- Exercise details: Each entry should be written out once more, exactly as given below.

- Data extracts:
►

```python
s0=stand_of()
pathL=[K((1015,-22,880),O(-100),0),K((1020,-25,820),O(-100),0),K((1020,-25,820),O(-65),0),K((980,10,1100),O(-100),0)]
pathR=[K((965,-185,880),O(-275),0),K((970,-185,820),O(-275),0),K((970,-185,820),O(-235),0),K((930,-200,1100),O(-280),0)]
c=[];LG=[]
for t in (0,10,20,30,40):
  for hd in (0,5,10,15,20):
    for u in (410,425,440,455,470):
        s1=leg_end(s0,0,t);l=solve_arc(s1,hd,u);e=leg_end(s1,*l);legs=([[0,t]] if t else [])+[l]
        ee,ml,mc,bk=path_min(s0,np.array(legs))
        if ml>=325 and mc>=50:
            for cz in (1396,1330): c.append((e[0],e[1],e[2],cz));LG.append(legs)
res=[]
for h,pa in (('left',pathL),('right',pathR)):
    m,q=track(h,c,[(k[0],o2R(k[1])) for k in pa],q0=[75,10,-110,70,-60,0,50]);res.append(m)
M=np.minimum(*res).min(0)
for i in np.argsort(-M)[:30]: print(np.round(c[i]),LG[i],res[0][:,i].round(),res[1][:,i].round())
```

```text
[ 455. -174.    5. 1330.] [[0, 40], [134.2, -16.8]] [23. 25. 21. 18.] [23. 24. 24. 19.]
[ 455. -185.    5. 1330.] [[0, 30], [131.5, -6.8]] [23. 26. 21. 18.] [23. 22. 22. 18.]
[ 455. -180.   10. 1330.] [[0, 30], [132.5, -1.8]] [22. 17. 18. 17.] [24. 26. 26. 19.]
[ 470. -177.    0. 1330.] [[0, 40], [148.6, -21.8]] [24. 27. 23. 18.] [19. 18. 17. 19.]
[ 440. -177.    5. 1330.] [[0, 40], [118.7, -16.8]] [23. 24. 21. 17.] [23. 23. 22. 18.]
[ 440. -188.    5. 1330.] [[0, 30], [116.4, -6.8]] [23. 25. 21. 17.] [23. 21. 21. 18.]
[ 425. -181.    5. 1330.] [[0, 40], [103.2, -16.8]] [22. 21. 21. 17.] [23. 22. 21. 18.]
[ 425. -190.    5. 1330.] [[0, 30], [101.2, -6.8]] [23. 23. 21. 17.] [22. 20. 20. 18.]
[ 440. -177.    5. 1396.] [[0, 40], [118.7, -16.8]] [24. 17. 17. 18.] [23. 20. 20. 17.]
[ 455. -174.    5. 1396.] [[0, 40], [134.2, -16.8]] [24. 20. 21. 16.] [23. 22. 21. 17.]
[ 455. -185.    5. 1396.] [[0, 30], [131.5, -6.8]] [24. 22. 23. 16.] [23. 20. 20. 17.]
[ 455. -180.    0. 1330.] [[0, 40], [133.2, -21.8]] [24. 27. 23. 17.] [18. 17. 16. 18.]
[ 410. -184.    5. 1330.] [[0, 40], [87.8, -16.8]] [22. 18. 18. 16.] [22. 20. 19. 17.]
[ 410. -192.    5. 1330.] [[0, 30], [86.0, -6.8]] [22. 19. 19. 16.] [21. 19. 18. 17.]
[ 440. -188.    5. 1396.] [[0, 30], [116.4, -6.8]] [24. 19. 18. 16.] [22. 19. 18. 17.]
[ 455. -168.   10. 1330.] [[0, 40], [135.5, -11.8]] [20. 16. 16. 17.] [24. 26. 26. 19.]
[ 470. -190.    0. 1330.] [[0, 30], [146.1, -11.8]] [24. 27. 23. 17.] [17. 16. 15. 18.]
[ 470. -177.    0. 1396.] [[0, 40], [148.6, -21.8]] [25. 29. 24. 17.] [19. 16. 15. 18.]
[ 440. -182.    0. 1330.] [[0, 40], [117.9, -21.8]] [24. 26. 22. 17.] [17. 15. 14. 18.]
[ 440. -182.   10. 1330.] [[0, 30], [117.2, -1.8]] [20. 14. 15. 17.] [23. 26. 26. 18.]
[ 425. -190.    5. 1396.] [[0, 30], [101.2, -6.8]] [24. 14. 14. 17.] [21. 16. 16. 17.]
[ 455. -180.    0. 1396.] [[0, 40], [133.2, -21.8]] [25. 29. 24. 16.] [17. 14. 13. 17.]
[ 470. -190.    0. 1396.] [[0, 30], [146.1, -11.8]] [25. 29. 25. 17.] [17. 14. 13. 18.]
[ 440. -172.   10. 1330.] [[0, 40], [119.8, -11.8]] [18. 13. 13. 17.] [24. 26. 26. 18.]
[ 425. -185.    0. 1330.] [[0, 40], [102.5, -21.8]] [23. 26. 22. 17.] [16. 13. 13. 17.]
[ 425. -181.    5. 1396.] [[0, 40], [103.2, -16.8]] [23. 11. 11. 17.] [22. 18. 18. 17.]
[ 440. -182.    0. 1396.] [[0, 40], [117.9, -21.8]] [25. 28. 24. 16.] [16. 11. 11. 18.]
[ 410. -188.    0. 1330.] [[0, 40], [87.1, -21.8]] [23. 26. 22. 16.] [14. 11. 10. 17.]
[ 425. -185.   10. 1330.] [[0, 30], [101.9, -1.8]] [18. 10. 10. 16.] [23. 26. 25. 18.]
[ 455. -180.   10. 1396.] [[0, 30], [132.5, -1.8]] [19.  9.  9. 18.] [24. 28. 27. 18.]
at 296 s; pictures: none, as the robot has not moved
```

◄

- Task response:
```python
s0=stand_of()
pathL=[K((1015,-22,880),O(-100),0),K((1020,-25,820),O(-100),0),K((1020,-25,820),O(-65),0),K((980,10,1100),O(-100),0)]
pathR=[K((965,-185,880),O(-275),0),K((970,-185,820),O(-275),0),K((970,-185,820),O(-235),0),K((930,-200,1100),O(-280),0)]
c=[];LG=[]
for t in (0,10,20,30,40):
  for hd in (0,5,10,15,20):
    for u in (410,425,440,455,470):
        s1=leg_end(s0,0,t);l=solve_arc(s1,hd,u);e=leg_end(s1,*l);legs=([[0,t]] if t else [])+[l]
        ee,ml,mc,bk=path_min(s0,np.array(legs))
        if ml>=325 and mc>=50:
            for cz in (1396,1330): c.append((e[0],e[1],e[2],cz));LG.append(legs)
res=[]
for h,pa in (('left',pathL),('right',pathR)):
    m,q=track(h,c,[(k[0],o2R(k[1])) for k in pa],q0=[75,10,-110,70,-60,0,50]);res.append(m)
M=np.minimum(*res).min(0)
for i in np.argsort(-M)[:30]: print(np.round(c[i]),LG[i],res[0][:,i].round(),res[1][:,i].round())
```

```text
[ 455. -174.    5. 1330.] [[0, 40], [134.2, -16.8]] [23. 25. 21. 18.] [23. 24. 24. 19.]
[ 455. -185.    5. 1330.] [[0, 30], [131.5, -6.8]] [23. 26. 21. 18.] [23. 22. 22. 18.]
[ 455. -180.   10. 1330.] [[0, 30], [132.5, -1.8]] [22. 17. 18. 17.] [24. 26. 26. 19.]
[ 470. -177.    0. 1330.] [[0, 40], [148.6, -21.8]] [24. 27. 23. 18.] [19. 18. 17. 19.]
[ 440. -177.    5. 1330.] [[0, 40], [118.7, -16.8]] [23. 24. 21. 17.] [23. 23. 22. 18.]
[ 440. -188.    5. 1330.] [[0, 30], [116.4, -6.8]] [23. 25. 21. 17.] [23. 21. 21. 18.]
[ 425. -181.    5. 1330.] [[0, 40], [103.2, -16.8]] [22. 21. 21. 17.] [23. 22. 21. 18.]
[ 425. -190.    5. 1330.] [[0, 30], [101.2, -6.8]] [23. 23. 21. 17.] [22. 20. 20. 18.]
[ 440. -177.    5. 1396.] [[0, 40], [118.7, -16.8]] [24. 17. 17. 18.] [23. 20. 20. 17.]
[ 455. -174.    5. 1396.] [[0, 40], [134.2, -16.8]] [24. 20. 21. 16.] [23. 22. 21. 17.]
[ 455. -185.    5. 1396.] [[0, 30], [131.5, -6.8]] [24. 22. 23. 16.] [23. 20. 20. 17.]
[ 455. -180.    0. 1330.] [[0, 40], [133.2, -21.8]] [24. 27. 23. 17.] [18. 17. 16. 18.]
[ 410. -184.    5. 1330.] [[0, 40], [87.8, -16.8]] [22. 18. 18. 16.] [22. 20. 19. 17.]
[ 410. -192.    5. 1330.] [[0, 30], [86.0, -6.8]] [22. 19. 19. 16.] [21. 19. 18. 17.]
[ 440. -188.    5. 1396.] [[0, 30], [116.4, -6.8]] [24. 19. 18. 16.] [22. 19. 18. 17.]
[ 455. -168.   10. 1330.] [[0, 40], [135.5, -11.8]] [20. 16. 16. 17.] [24. 26. 26. 19.]
[ 470. -190.    0. 1330.] [[0, 30], [146.1, -11.8]] [24. 27. 23. 17.] [17. 16. 15. 18.]
[ 470. -177.    0. 1396.] [[0, 40], [148.6, -21.8]] [25. 29. 24. 17.] [19. 16. 15. 18.]
[ 440. -182.    0. 1330.] [[0, 40], [117.9, -21.8]] [24. 26. 22. 17.] [17. 15. 14. 18.]
[ 440. -182.   10. 1330.] [[0, 30], [117.2, -1.8]] [20. 14. 15. 17.] [23. 26. 26. 18.]
[ 425. -190.    5. 1396.] [[0, 30], [101.2, -6.8]] [24. 14. 14. 17.] [21. 16. 16. 17.]
[ 455. -180.    0. 1396.] [[0, 40], [133.2, -21.8]] [25. 29. 24. 16.] [17. 14. 13. 17.]
[ 470. -190.    0. 1396.] [[0, 30], [146.1, -11.8]] [25. 29. 25. 17.] [17. 14. 13. 18.]
[ 440. -172.   10. 1330.] [[0, 40], [119.8, -11.8]] [18. 13. 13. 17.] [24. 26. 26. 18.]
[ 425. -185.    0. 1330.] [[0, 40], [102.5, -21.8]] [23. 26. 22. 17.] [16. 13. 13. 17.]
[ 425. -181.    5. 1396.] [[0, 40], [103.2, -16.8]] [23. 11. 11. 17.] [22. 18. 18. 17.]
[ 440. -182.    0. 1396.] [[0, 40], [117.9, -21.8]] [25. 28. 24. 16.] [16. 11. 11. 18.]
[ 410. -188.    0. 1330.] [[0, 40], [87.1, -21.8]] [23. 26. 22. 16.] [14. 11. 10. 17.]
[ 425. -185.   10. 1330.] [[0, 30], [101.9, -1.8]] [18. 10. 10. 16.] [23. 26. 25. 18.]
[ 455. -180.   10. 1396.] [[0, 30], [132.5, -1.8]] [19.  9.  9. 18.] [24. 28. 27. 18.]
at 296 s; pictures: none, as the robot has not moved
```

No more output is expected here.